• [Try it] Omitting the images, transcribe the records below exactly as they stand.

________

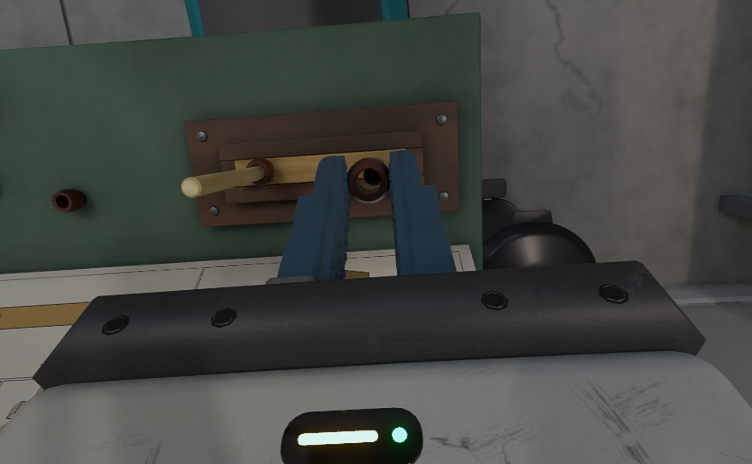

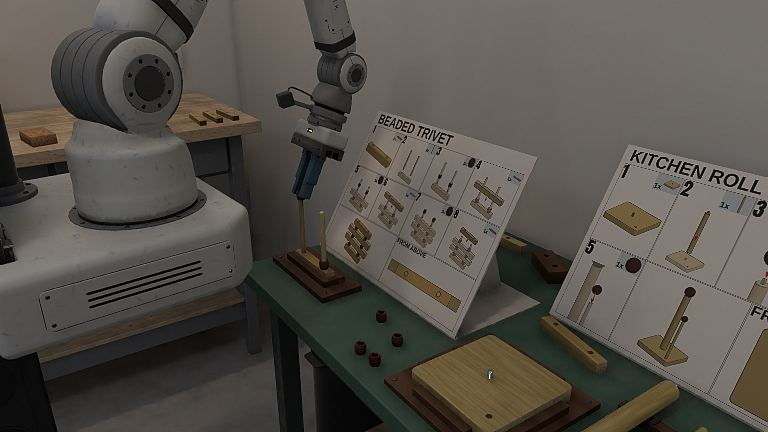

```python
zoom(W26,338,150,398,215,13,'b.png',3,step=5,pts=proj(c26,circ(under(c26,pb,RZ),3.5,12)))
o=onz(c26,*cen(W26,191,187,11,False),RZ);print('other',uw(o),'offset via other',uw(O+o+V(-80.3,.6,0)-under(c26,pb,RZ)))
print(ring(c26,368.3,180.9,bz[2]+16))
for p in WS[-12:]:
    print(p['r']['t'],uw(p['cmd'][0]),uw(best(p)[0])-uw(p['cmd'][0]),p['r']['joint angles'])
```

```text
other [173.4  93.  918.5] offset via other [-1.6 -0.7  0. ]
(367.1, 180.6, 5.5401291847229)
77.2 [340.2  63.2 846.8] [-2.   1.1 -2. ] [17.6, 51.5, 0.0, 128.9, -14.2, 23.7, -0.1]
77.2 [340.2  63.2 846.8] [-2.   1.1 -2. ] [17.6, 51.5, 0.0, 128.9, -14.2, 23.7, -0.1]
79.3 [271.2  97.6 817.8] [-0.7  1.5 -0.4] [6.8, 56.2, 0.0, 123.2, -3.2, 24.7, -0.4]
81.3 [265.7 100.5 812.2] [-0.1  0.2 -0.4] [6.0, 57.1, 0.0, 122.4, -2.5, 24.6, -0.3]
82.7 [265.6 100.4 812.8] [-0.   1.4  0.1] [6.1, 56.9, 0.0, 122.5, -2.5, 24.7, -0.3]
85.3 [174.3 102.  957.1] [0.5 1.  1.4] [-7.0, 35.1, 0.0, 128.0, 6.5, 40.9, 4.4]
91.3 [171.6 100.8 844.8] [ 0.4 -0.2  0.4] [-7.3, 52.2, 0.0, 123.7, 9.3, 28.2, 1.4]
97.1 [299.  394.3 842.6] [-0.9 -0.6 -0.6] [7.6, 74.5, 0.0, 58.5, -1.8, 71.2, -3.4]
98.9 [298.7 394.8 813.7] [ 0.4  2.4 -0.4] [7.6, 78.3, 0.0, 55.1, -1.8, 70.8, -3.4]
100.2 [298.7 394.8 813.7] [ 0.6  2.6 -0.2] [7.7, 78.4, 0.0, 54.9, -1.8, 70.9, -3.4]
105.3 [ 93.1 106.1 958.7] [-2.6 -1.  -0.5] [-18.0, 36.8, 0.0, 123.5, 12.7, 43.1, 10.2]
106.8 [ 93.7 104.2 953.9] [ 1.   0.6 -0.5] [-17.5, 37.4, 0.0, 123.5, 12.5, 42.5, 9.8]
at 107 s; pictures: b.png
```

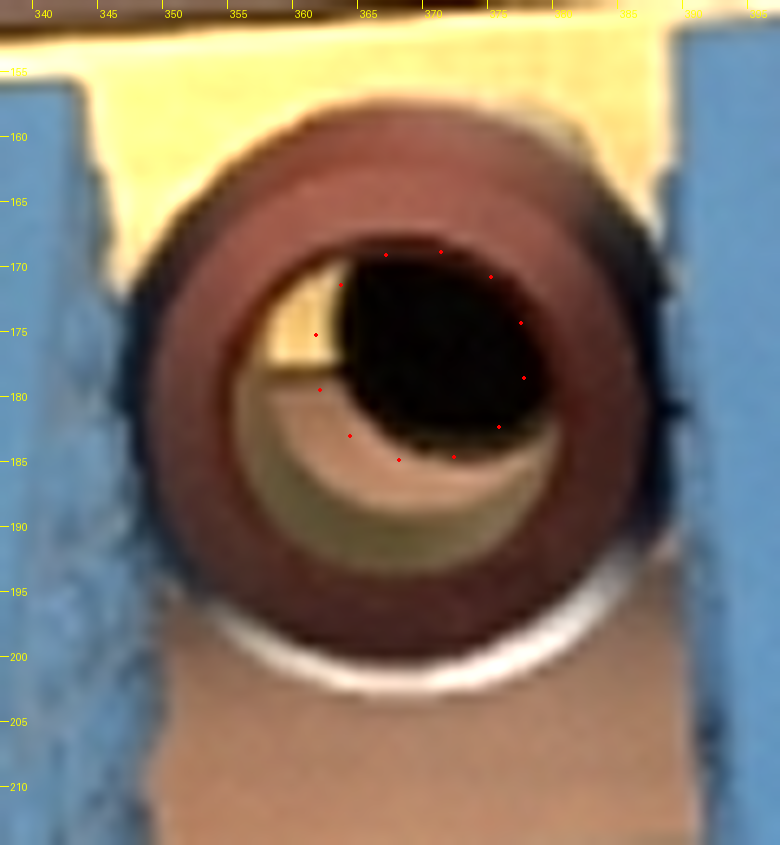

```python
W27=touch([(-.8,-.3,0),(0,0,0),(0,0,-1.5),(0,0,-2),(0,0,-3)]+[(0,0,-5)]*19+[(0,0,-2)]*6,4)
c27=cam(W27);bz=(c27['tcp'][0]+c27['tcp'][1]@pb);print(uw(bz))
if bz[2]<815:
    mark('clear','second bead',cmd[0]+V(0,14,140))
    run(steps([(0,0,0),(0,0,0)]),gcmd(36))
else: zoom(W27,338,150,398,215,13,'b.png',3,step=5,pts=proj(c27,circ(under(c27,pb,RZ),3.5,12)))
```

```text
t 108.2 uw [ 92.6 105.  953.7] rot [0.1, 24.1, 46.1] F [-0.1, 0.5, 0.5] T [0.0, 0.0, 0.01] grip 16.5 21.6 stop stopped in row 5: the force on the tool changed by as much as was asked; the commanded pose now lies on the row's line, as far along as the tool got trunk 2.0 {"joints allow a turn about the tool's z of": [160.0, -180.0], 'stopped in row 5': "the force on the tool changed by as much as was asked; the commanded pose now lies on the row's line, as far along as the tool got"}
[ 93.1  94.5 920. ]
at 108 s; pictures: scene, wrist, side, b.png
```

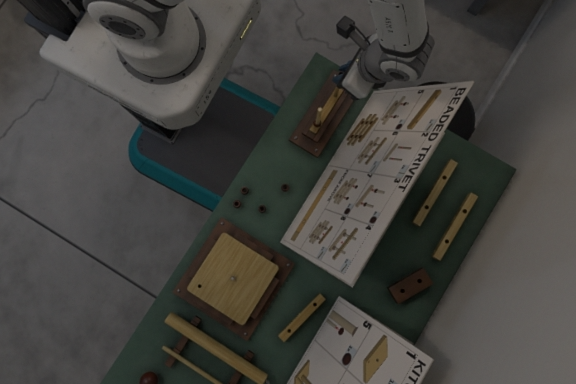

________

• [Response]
```python
zoom(W26,338,150,398,215,13,'b.png',3,step=5,pts=proj(c26,circ(under(c26,pb,RZ),3.5,12)))
o=onz(c26,*cen(W26,191,187,11,False),RZ);print('other',uw(o),'offset via other',uw(O+o+V(-80.3,.6,0)-under(c26,pb,RZ)))
print(ring(c26,368.3,180.9,bz[2]+16))
for p in WS[-12:]:
    print(p['r']['t'],uw(p['cmd'][0]),uw(best(p)[0])-uw(p['cmd'][0]),p['r']['joint angles'])
```

```text
other [173.4  93.  918.5] offset via other [-1.6 -0.7  0. ]
(367.1, 180.6, 5.5401291847229)
77.2 [340.2  63.2 846.8] [-2.   1.1 -2. ] [17.6, 51.5, 0.0, 128.9, -14.2, 23.7, -0.1]
77.2 [340.2  63.2 846.8] [-2.   1.1 -2. ] [17.6, 51.5, 0.0, 128.9, -14.2, 23.7, -0.1]
79.3 [271.2  97.6 817.8] [-0.7  1.5 -0.4] [6.8, 56.2, 0.0, 123.2, -3.2, 24.7, -0.4]
81.3 [265.7 100.5 812.2] [-0.1  0.2 -0.4] [6.0, 57.1, 0.0, 122.4, -2.5, 24.6, -0.3]
82.7 [265.6 100.4 812.8] [-0.   1.4  0.1] [6.1, 56.9, 0.0, 122.5, -2.5, 24.7, -0.3]
85.3 [174.3 102.  957.1] [0.5 1.  1.4] [-7.0, 35.1, 0.0, 128.0, 6.5, 40.9, 4.4]
91.3 [171.6 100.8 844.8] [ 0.4 -0.2  0.4] [-7.3, 52.2, 0.0, 123.7, 9.3, 28.2, 1.4]
97.1 [299.  394.3 842.6] [-0.9 -0.6 -0.6] [7.6, 74.5, 0.0, 58.5, -1.8, 71.2, -3.4]
98.9 [298.7 394.8 813.7] [ 0.4  2.4 -0.4] [7.6, 78.3, 0.0, 55.1, -1.8, 70.8, -3.4]
100.2 [298.7 394.8 813.7] [ 0.6  2.6 -0.2] [7.7, 78.4, 0.0, 54.9, -1.8, 70.9, -3.4]
105.3 [ 93.1 106.1 958.7] [-2.6 -1.  -0.5] [-18.0, 36.8, 0.0, 123.5, 12.7, 43.1, 10.2]
106.8 [ 93.7 104.2 953.9] [ 1.   0.6 -0.5] [-17.5, 37.4, 0.0, 123.5, 12.5, 42.5, 9.8]
at 107 s; pictures: b.png
```


```python
W27=touch([(-.8,-.3,0),(0,0,0),(0,0,-1.5),(0,0,-2),(0,0,-3)]+[(0,0,-5)]*19+[(0,0,-2)]*6,4)
c27=cam(W27);bz=(c27['tcp'][0]+c27['tcp'][1]@pb);print(uw(bz))
if bz[2]<815:
    mark('clear','second bead',cmd[0]+V(0,14,140))
    run(steps([(0,0,0),(0,0,0)]),gcmd(36))
else: zoom(W27,338,150,398,215,13,'b.png',3,step=5,pts=proj(c27,circ(under(c27,pb,RZ),3.5,12)))
```

```text
t 108.2 uw [ 92.6 105.  953.7] rot [0.1, 24.1, 46.1] F [-0.1, 0.5, 0.5] T [0.0, 0.0, 0.01] grip 16.5 21.6 stop stopped in row 5: the force on the tool changed by as much as was asked; the commanded pose now lies on the row's line, as far along as the tool got trunk 2.0 {"joints allow a turn about the tool's z of": [160.0, -180.0], 'stopped in row 5': "the force on the tool changed by as much as was asked; the commanded pose now lies on the row's line, as far along as the tool got"}
[ 93.1  94.5 920. ]
at 108 s; pictures: scene, wrist, side, b.png
```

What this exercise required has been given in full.